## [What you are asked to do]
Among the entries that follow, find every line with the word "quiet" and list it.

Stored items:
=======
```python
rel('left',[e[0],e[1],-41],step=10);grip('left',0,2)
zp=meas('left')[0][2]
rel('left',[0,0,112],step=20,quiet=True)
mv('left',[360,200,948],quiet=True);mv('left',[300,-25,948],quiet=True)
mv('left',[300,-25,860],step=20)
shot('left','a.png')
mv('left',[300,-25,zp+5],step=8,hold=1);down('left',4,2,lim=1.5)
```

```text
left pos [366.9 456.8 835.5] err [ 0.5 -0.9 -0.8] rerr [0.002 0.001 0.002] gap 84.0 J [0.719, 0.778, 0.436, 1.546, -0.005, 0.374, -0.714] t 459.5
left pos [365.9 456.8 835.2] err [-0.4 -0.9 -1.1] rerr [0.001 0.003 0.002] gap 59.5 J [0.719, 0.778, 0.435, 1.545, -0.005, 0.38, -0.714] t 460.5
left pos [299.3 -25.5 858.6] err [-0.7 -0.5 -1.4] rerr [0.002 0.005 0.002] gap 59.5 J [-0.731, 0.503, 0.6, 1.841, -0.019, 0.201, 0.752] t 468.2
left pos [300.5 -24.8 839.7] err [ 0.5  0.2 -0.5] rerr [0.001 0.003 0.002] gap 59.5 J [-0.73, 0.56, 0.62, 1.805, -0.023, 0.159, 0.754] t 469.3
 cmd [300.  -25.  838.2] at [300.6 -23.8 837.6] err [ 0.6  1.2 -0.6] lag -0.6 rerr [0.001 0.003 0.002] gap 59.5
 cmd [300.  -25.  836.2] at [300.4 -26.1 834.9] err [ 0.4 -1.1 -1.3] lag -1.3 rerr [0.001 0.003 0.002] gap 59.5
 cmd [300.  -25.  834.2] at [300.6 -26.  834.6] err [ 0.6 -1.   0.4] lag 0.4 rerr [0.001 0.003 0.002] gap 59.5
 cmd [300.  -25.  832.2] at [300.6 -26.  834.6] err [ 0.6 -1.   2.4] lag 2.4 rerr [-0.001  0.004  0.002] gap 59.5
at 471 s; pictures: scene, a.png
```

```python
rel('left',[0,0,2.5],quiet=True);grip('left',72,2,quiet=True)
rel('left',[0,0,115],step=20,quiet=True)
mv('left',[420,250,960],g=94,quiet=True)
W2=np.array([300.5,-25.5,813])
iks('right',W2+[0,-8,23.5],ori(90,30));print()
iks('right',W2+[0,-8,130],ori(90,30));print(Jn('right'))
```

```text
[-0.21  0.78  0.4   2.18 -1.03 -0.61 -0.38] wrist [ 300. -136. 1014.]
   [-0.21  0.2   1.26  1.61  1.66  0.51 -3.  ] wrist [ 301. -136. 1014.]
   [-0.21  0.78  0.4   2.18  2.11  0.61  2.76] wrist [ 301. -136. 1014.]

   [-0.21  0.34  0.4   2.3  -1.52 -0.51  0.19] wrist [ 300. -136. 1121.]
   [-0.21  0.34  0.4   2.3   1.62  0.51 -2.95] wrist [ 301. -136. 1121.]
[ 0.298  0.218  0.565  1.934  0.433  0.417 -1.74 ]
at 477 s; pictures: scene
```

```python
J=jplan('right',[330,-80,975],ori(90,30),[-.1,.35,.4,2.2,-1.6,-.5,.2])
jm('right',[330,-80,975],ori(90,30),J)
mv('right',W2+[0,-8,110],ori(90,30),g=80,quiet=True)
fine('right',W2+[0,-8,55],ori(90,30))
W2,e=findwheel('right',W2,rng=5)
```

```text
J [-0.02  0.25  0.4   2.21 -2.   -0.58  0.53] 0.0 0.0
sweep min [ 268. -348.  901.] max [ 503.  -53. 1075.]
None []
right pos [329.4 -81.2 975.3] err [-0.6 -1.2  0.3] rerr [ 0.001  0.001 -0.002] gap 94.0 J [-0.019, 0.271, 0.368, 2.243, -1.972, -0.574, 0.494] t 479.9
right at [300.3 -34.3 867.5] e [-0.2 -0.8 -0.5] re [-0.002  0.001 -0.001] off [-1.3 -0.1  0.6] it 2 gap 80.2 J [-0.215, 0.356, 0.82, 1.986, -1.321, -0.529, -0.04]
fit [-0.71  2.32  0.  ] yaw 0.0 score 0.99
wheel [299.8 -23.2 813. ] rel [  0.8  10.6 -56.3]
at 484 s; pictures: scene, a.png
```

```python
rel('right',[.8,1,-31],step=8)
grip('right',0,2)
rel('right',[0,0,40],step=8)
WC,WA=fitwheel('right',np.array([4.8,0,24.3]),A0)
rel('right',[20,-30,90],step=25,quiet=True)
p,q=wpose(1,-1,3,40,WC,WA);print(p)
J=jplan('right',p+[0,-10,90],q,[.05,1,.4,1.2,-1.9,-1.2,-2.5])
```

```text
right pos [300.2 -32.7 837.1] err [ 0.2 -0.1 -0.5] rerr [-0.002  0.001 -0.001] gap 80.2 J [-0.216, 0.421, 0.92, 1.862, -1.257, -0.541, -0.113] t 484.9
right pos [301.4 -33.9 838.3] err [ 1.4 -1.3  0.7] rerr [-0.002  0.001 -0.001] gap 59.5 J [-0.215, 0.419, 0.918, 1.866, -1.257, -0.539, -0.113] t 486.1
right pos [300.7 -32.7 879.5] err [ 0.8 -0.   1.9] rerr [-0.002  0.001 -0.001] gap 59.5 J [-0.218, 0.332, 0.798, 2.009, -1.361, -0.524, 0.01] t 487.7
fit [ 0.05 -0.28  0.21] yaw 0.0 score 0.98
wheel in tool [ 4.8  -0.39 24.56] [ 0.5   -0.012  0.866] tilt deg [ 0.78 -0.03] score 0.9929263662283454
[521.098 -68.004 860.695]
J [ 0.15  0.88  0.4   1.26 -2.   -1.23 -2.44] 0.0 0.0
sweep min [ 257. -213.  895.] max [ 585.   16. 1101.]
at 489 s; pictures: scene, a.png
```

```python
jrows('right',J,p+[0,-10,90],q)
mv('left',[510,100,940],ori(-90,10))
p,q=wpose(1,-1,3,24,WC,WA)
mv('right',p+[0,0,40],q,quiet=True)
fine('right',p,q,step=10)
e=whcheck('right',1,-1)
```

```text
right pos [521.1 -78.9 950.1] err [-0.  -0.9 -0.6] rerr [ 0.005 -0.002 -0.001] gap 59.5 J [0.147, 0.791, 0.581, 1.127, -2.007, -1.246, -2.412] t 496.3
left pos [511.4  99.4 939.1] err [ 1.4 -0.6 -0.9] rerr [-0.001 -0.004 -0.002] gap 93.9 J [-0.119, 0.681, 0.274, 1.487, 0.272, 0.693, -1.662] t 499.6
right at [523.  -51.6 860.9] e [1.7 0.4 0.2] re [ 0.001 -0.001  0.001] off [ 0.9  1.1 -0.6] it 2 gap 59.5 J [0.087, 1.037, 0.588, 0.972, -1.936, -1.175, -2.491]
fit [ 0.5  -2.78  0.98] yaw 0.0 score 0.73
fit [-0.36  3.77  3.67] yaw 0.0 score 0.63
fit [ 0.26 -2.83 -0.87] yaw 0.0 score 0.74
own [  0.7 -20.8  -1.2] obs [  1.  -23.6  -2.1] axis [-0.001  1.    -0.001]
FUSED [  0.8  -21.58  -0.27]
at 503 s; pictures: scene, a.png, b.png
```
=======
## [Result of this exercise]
rel('left',[0,0,112],step=20,quiet=True)
mv('left',[360,200,948],quiet=True);mv('left',[300,-25,948],quiet=True)
rel('left',[0,0,2.5],quiet=True);grip('left',72,2,quiet=True)
rel('left',[0,0,115],step=20,quiet=True)
mv('left',[420,250,960],g=94,quiet=True)
mv('right',W2+[0,-8,110],ori(90,30),g=80,quiet=True)
rel('right',[20,-30,90],step=25,quiet=True)
mv('right',p+[0,0,40],q,quiet=True)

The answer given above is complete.